By Tendai Guvamombe
It has been perceived that men’s dominance in the society and coupled with other factors such as traditional norms and values have been impeding on the progression of women’s socio-economic status across societies.
The current efforts made so far by UN Agencies, Civic Society, Development Partners and Private Players have now moved a step further in embracing Sustainable Development Goals on Women Empowerment.
The Sustainable Development Goal (SDG 5) is the major key indicator that specifically emphasizes on gender parity in all spheres. The same goal aims to achieve gender equality by ending all forms of discrimination against women and girls. It further elaborates on the full participation of women and equal opportunities for leadership at all levels of political and economic decision making.
In line with this background, Plan International Zimbabwe is implementing a youth empowerment programme in Epworth and Stoneridge. The programme is aimed at building the capacity of young people so that they are economically active, especially after setbacks due to COVID-19 and the negative perceptions that women face.

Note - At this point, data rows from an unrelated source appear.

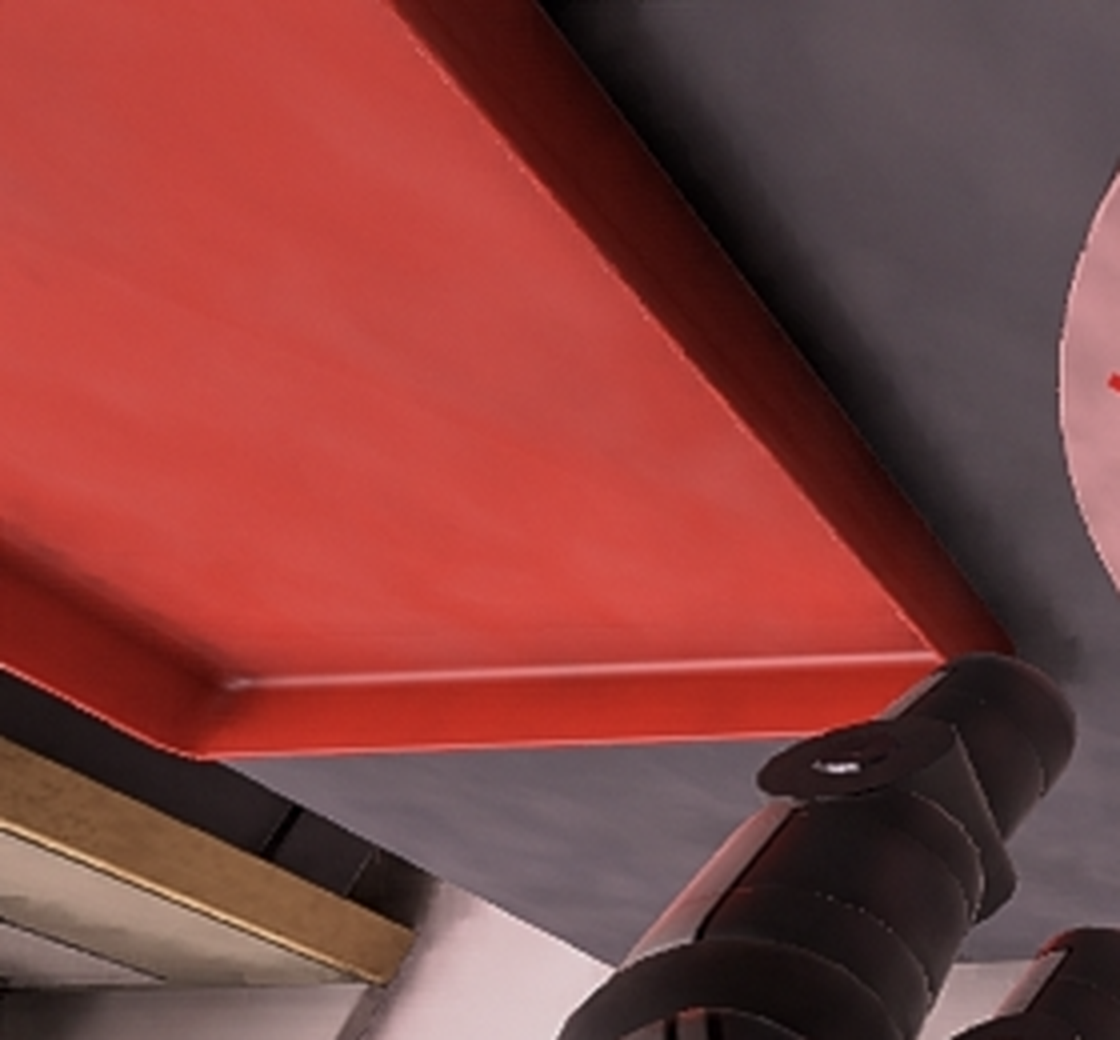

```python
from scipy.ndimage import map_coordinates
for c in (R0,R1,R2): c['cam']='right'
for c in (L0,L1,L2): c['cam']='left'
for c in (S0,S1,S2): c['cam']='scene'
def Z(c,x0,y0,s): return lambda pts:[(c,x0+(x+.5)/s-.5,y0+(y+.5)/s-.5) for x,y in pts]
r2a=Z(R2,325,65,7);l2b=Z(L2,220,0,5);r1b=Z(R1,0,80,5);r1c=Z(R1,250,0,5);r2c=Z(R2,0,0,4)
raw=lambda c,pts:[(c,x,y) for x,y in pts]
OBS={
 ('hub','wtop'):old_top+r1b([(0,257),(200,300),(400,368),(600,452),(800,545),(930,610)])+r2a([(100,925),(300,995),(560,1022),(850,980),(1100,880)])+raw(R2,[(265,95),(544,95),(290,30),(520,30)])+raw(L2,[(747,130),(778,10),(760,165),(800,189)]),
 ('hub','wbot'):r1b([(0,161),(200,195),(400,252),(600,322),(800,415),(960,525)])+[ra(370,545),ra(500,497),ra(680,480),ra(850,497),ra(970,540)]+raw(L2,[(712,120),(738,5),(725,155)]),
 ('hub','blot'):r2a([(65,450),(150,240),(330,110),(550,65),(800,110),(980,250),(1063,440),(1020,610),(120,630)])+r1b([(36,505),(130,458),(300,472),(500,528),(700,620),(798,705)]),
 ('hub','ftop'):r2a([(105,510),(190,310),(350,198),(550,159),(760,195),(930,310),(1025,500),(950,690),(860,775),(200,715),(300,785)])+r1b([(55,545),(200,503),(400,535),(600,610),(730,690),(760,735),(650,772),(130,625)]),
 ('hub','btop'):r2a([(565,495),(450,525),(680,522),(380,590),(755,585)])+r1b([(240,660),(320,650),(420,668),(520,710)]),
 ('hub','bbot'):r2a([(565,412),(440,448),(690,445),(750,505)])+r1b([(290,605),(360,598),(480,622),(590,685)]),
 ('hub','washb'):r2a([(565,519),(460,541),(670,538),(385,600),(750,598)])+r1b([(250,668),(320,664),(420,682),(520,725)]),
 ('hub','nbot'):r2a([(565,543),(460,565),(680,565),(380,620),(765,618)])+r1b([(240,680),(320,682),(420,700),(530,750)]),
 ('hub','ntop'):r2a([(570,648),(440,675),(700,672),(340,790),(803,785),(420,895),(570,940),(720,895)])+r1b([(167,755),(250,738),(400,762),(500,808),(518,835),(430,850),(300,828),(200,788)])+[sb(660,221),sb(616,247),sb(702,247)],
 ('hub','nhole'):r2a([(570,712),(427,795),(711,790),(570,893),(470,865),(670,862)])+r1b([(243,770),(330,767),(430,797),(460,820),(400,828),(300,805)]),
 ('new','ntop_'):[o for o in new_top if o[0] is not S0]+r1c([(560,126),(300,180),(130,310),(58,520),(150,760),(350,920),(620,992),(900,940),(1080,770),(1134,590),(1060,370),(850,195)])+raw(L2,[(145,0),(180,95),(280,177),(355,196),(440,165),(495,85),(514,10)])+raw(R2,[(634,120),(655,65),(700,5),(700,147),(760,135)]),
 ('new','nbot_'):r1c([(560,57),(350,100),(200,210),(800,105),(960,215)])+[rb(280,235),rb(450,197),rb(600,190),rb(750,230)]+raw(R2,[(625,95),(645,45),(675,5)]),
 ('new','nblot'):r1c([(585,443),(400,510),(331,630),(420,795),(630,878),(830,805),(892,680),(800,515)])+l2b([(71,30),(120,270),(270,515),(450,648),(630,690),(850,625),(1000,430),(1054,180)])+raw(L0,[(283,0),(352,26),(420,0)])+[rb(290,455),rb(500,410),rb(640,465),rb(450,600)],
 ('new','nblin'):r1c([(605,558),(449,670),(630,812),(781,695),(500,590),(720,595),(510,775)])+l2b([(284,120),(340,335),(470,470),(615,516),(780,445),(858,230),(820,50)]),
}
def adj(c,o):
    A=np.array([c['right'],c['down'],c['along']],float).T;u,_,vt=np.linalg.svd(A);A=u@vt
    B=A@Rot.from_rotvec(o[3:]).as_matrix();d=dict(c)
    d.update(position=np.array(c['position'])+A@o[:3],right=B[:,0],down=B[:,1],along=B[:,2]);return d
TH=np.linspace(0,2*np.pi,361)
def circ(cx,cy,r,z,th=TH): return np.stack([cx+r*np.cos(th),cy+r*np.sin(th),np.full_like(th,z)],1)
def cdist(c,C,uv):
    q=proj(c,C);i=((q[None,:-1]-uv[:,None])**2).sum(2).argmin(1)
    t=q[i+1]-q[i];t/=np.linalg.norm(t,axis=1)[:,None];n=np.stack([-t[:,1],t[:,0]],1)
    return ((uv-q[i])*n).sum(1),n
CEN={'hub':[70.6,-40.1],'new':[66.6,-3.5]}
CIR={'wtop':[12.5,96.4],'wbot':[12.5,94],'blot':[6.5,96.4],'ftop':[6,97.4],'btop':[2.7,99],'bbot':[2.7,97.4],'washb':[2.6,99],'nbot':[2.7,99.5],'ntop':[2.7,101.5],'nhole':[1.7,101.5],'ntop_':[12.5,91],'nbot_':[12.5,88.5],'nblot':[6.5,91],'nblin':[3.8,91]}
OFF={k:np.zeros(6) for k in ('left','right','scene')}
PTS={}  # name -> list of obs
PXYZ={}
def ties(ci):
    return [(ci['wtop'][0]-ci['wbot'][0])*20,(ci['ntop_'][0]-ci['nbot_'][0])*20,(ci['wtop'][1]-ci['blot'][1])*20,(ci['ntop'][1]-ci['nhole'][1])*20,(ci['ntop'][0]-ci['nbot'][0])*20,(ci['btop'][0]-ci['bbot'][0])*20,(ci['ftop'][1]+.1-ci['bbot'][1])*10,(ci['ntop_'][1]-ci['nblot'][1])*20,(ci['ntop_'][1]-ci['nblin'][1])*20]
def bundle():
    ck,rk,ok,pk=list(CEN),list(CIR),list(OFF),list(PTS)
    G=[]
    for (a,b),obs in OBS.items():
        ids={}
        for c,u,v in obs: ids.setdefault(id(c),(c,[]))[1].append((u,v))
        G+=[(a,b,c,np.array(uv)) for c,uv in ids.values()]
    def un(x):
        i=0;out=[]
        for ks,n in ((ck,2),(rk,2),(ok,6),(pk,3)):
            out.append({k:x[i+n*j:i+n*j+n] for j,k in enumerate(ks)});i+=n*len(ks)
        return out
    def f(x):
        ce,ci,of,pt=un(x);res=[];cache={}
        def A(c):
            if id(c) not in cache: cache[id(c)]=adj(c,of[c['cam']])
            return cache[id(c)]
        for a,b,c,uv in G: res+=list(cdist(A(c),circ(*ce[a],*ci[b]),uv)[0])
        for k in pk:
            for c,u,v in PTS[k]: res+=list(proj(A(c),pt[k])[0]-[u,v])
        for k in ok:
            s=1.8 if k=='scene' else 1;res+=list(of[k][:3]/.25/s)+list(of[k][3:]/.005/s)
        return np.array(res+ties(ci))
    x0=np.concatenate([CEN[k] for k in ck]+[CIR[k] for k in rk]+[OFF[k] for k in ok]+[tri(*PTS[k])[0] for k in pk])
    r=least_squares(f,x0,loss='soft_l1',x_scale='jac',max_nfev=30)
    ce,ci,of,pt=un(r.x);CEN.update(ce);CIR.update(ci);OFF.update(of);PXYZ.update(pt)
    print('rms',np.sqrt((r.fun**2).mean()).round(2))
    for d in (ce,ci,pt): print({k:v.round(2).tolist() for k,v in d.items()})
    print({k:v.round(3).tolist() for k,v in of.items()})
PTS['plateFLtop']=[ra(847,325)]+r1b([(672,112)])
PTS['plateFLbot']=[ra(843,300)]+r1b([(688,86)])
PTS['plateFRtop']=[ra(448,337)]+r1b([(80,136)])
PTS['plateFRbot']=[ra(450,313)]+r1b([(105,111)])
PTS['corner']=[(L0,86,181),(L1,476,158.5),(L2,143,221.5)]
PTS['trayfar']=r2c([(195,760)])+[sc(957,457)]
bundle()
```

A considerable number of youths in Harare went through a capacity building training on skills management. This covered various courses which include business leadership, book keeping, business entrepreneurship among other areas.
This publication embarked on a field visit to Epworth, a high-density suburb in Harare with a view to assess the level of women’s economic progressions following the implementation of urban youth economic empowerment project by Plan International.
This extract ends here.